Uitspraak
RECHTBANK ZEELAND-WEST-BRABANT
[betrokkene]
Rechtbank Zeeland-West-Brabant
In deze zaak heeft de kantonrechter van de Rechtbank Zeeland-West-Brabant op 12 december 2024 uitspraak gedaan in een beroep tegen een verkeersboete. De betrokkene had een administratieve sanctie opgelegd gekregen voor het rijden van 4 km per uur te hard op een autosnelweg buiten de bebouwde kom, vastgesteld door een trajectcontrole op 31 oktober 2022. De betrokkene heeft tegen de opgelegde boete beroep ingesteld bij de officier van justitie, die het beroep ongegrond verklaarde. Hierna heeft de betrokkene beroep ingesteld bij de kantonrechter.
Tijdens de zitting op 12 december 2024 was de gemachtigde van de betrokkene niet aanwezig, maar de officier van justitie werd vertegenwoordigd door mr. A. de Vreeze. De kantonrechter heeft vastgesteld dat de gedraging waarvoor de boete is opgelegd, voldoende is aangetoond door de verklaring van de verbalisant. De kantonrechter oordeelde dat de boete terecht was opgelegd aan de kentekenhouder, maar dat er sprake was van een overschrijding van de redelijke termijn van berechting, aangezien de procedure langer dan twee jaar had geduurd vanaf het opleggen van de boete op 10 november 2022.
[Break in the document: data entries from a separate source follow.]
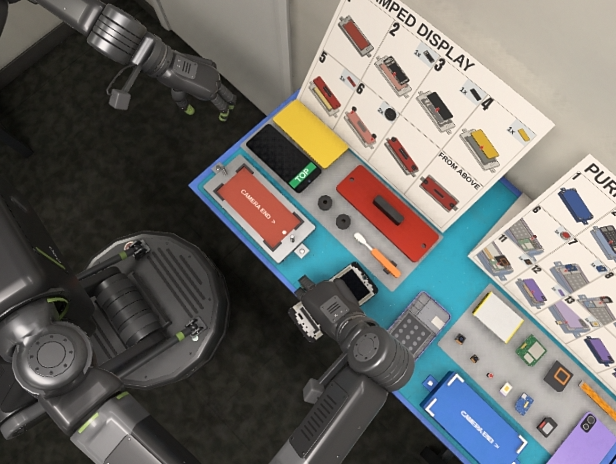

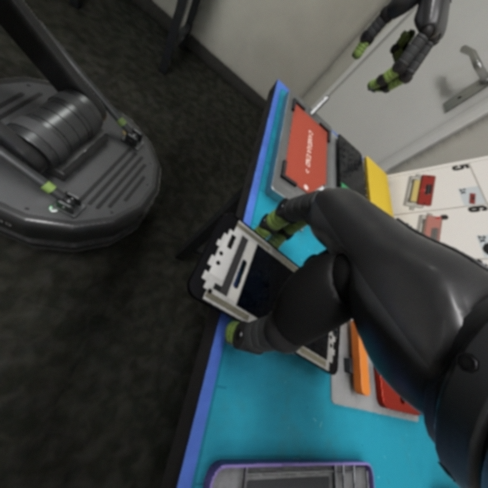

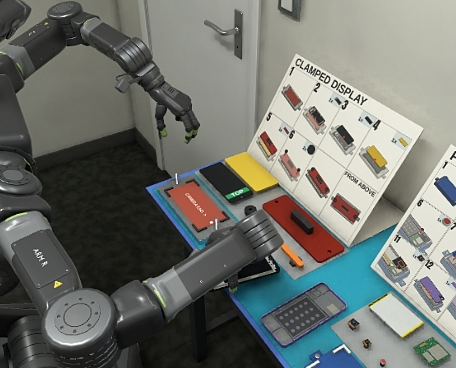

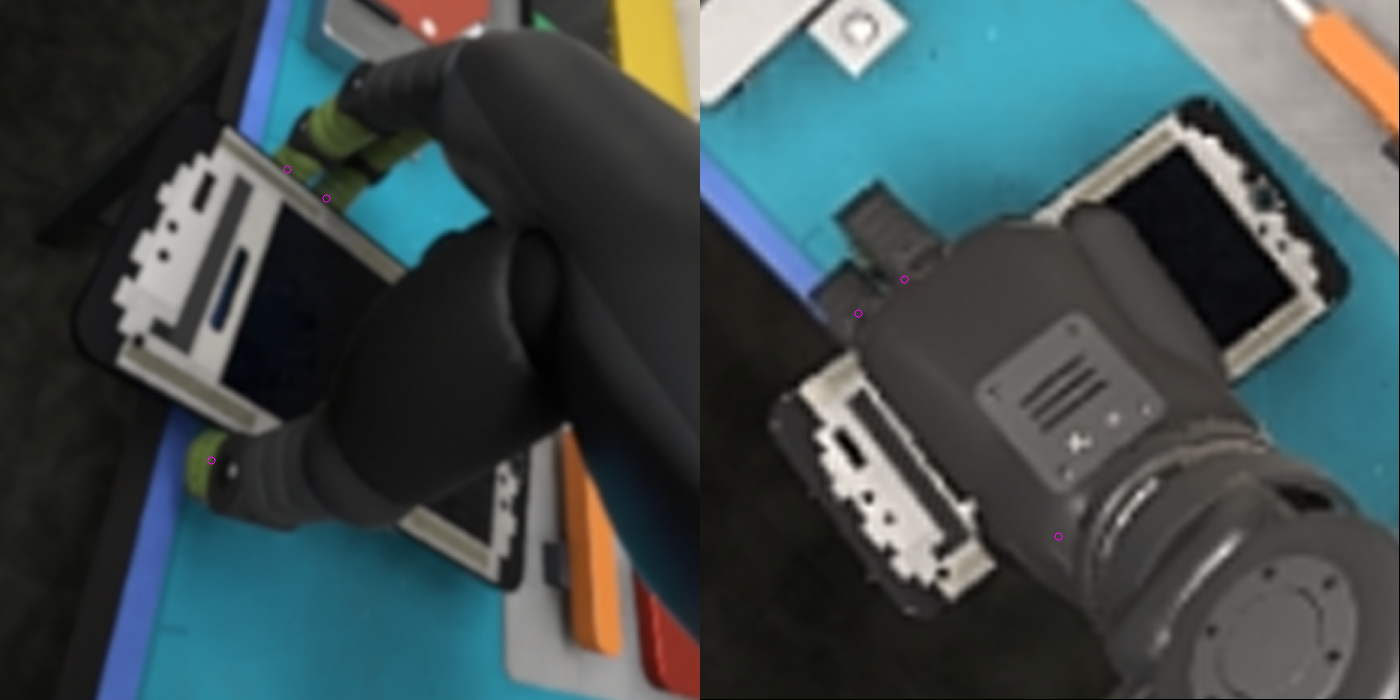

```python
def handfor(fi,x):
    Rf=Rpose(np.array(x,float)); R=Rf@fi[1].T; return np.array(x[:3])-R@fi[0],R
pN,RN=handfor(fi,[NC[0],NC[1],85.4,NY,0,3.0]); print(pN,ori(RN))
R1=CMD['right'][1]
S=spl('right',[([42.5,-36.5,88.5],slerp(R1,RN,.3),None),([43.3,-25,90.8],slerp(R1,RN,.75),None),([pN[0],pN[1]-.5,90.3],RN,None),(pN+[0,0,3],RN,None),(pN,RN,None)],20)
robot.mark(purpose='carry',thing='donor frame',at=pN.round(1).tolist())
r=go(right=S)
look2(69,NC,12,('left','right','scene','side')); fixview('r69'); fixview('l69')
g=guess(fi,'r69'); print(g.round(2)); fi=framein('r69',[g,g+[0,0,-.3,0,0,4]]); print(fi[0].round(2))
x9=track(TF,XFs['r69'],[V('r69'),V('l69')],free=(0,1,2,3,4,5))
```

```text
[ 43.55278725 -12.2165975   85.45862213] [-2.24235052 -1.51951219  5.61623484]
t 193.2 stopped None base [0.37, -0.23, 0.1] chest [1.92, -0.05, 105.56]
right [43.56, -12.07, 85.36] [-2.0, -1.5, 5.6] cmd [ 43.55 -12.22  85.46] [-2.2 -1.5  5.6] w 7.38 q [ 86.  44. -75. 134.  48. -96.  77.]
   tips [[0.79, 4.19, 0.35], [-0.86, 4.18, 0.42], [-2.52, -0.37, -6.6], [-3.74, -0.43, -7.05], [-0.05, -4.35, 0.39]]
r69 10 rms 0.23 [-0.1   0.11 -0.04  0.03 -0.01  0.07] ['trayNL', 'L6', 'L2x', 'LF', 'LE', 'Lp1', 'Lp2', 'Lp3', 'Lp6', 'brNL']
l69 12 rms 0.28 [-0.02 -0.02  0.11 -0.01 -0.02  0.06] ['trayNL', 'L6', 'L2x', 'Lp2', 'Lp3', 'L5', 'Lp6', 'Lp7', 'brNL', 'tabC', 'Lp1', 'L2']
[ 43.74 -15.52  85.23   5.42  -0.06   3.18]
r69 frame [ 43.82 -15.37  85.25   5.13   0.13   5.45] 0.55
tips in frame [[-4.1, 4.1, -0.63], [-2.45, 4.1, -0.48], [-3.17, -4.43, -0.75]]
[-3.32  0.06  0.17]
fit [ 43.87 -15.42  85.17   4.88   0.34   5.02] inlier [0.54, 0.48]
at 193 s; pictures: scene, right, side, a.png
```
Als gevolg van deze overschrijding heeft de kantonrechter besloten de boete met 25% te matigen. De beslissing van de officier van justitie werd gewijzigd, en de boete werd vastgesteld op € 16,50, plus € 9,- administratiekosten. Tevens werd de officier van justitie opgedragen om het bedrag van € 5,50, dat de betrokkene te veel had betaald als zekerheid, terug te betalen. De uitspraak werd openbaar uitgesproken door de kantonrechter, bijgestaan door de griffier.